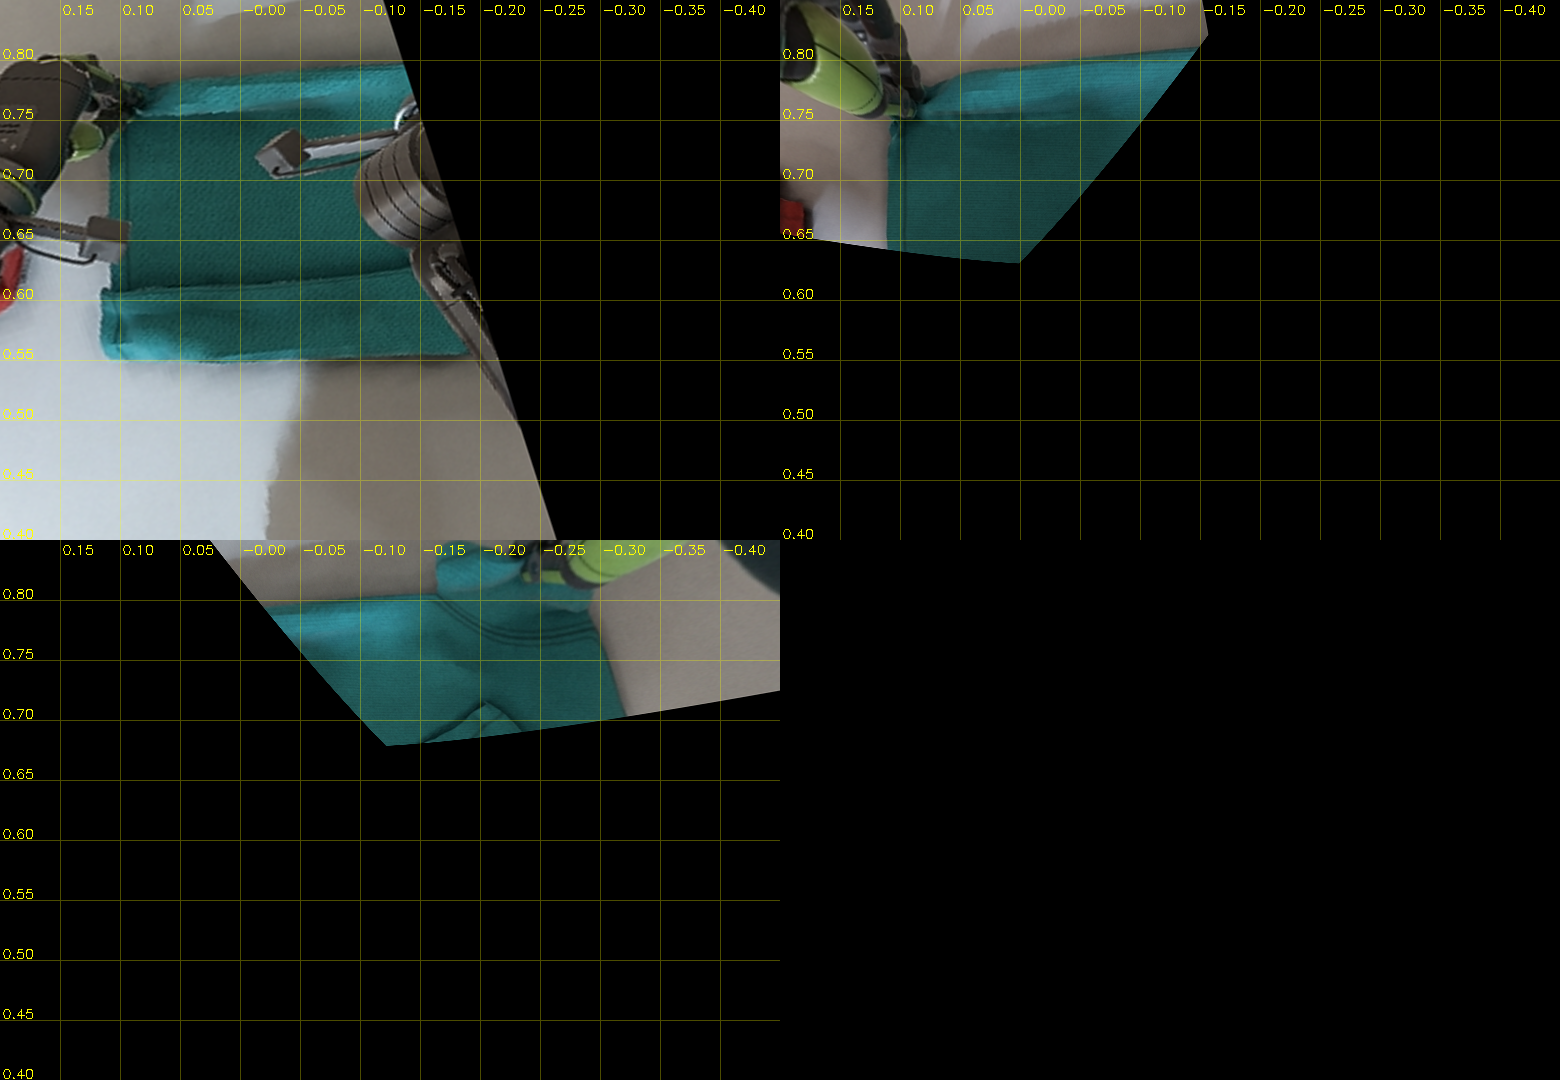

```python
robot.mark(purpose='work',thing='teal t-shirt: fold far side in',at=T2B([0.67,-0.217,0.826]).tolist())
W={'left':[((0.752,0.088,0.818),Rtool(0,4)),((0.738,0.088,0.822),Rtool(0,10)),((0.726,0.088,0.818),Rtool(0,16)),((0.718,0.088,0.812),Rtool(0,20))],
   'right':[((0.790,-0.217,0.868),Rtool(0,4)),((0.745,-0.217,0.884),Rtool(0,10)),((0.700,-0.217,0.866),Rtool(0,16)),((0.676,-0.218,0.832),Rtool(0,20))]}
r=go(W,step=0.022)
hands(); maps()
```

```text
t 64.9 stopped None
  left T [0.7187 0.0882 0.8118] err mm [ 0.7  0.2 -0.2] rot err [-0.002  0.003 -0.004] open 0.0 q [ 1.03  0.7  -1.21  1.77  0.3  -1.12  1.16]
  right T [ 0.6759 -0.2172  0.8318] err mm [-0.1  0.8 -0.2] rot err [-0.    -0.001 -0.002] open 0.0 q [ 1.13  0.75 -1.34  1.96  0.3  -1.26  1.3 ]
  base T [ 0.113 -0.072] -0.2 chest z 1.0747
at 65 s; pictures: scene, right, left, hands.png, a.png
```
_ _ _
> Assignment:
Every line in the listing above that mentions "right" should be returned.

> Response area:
   'right':[((0.790,-0.217,0.868),Rtool(0,4)),((0.745,-0.217,0.884),Rtool(0,10)),((0.700,-0.217,0.866),Rtool(0,16)),((0.676,-0.218,0.832),Rtool(0,20))]}
  right T [ 0.6759 -0.2172  0.8318] err mm [-0.1  0.8 -0.2] rot err [-0.    -0.001 -0.002] open 0.0 q [ 1.13  0.75 -1.34  1.96  0.3  -1.26  1.3 ]
at 65 s; pictures: scene, right, left, hands.png, a.png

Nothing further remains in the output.